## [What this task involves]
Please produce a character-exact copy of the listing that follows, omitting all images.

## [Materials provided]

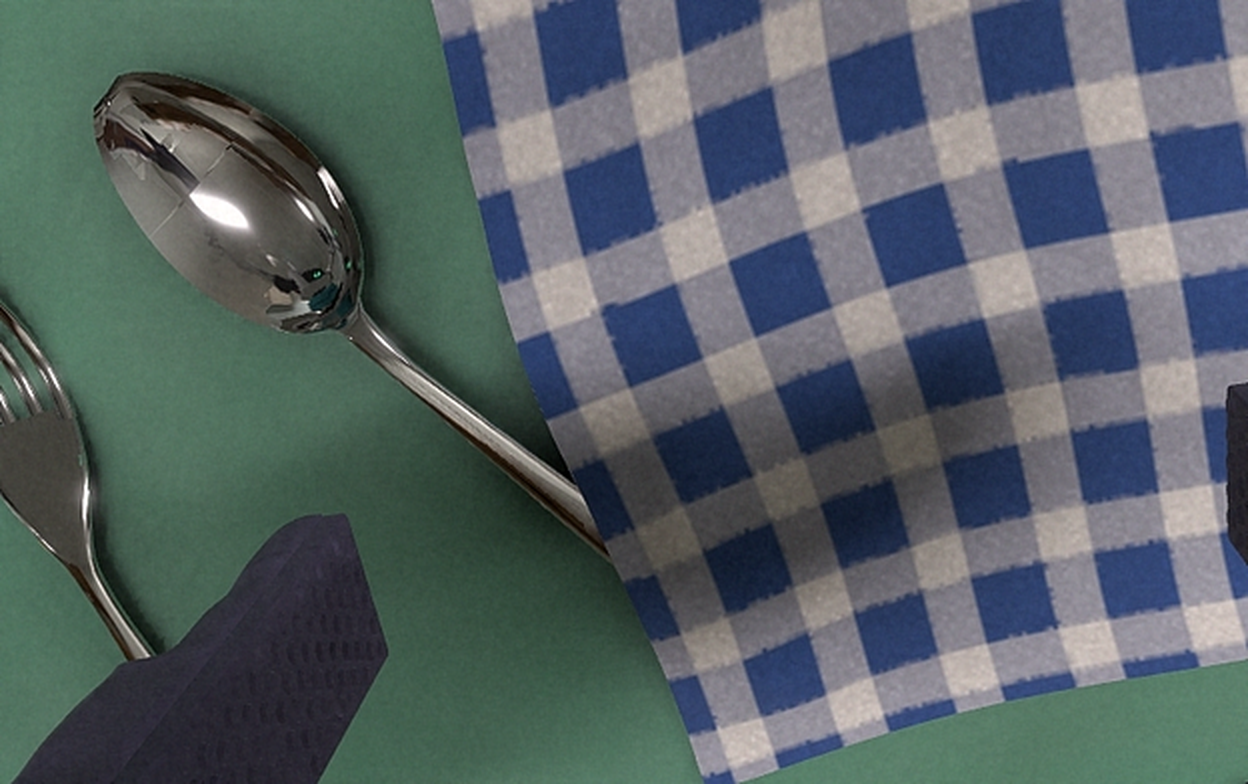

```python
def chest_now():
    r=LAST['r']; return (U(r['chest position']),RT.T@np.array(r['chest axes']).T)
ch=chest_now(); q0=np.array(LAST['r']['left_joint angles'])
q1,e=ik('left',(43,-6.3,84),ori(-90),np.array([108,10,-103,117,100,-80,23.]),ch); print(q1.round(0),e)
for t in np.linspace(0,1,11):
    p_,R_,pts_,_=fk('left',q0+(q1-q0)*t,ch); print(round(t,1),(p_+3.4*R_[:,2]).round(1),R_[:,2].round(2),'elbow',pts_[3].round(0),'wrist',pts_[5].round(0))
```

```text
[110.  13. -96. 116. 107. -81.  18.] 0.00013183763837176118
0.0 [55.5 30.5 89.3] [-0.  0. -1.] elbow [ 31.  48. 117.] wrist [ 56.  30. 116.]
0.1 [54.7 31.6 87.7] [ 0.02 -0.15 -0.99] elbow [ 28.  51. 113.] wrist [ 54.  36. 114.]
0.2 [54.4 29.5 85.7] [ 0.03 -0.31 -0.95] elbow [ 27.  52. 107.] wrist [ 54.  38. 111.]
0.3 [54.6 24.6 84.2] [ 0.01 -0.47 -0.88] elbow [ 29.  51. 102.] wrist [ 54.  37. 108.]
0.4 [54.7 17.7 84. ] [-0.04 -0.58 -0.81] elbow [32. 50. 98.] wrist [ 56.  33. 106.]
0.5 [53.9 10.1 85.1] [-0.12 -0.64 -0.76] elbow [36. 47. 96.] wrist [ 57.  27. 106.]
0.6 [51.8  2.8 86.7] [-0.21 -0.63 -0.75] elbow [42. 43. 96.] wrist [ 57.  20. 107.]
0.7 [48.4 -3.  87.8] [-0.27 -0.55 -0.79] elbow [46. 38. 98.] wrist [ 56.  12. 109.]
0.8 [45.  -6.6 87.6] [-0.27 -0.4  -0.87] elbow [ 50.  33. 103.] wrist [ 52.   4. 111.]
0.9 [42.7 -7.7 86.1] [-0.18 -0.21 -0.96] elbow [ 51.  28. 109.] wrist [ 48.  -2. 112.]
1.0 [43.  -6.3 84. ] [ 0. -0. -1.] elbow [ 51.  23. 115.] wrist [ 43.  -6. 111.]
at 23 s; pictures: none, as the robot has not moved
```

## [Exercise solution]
```python
def chest_now():
    r=LAST['r']; return (U(r['chest position']),RT.T@np.array(r['chest axes']).T)
ch=chest_now(); q0=np.array(LAST['r']['left_joint angles'])
q1,e=ik('left',(43,-6.3,84),ori(-90),np.array([108,10,-103,117,100,-80,23.]),ch); print(q1.round(0),e)
for t in np.linspace(0,1,11):
    p_,R_,pts_,_=fk('left',q0+(q1-q0)*t,ch); print(round(t,1),(p_+3.4*R_[:,2]).round(1),R_[:,2].round(2),'elbow',pts_[3].round(0),'wrist',pts_[5].round(0))
```

```text
[110.  13. -96. 116. 107. -81.  18.] 0.00013183763837176118
0.0 [55.5 30.5 89.3] [-0.  0. -1.] elbow [ 31.  48. 117.] wrist [ 56.  30. 116.]
0.1 [54.7 31.6 87.7] [ 0.02 -0.15 -0.99] elbow [ 28.  51. 113.] wrist [ 54.  36. 114.]
0.2 [54.4 29.5 85.7] [ 0.03 -0.31 -0.95] elbow [ 27.  52. 107.] wrist [ 54.  38. 111.]
0.3 [54.6 24.6 84.2] [ 0.01 -0.47 -0.88] elbow [ 29.  51. 102.] wrist [ 54.  37. 108.]
0.4 [54.7 17.7 84. ] [-0.04 -0.58 -0.81] elbow [32. 50. 98.] wrist [ 56.  33. 106.]
0.5 [53.9 10.1 85.1] [-0.12 -0.64 -0.76] elbow [36. 47. 96.] wrist [ 57.  27. 106.]
0.6 [51.8  2.8 86.7] [-0.21 -0.63 -0.75] elbow [42. 43. 96.] wrist [ 57.  20. 107.]
0.7 [48.4 -3.  87.8] [-0.27 -0.55 -0.79] elbow [46. 38. 98.] wrist [ 56.  12. 109.]
0.8 [45.  -6.6 87.6] [-0.27 -0.4  -0.87] elbow [ 50.  33. 103.] wrist [ 52.   4. 111.]
0.9 [42.7 -7.7 86.1] [-0.18 -0.21 -0.96] elbow [ 51.  28. 109.] wrist [ 48.  -2. 112.]
1.0 [43.  -6.3 84. ] [ 0. -0. -1.] elbow [ 51.  23. 115.] wrist [ 43.  -6. 111.]
at 23 s; pictures: none, as the robot has not moved
```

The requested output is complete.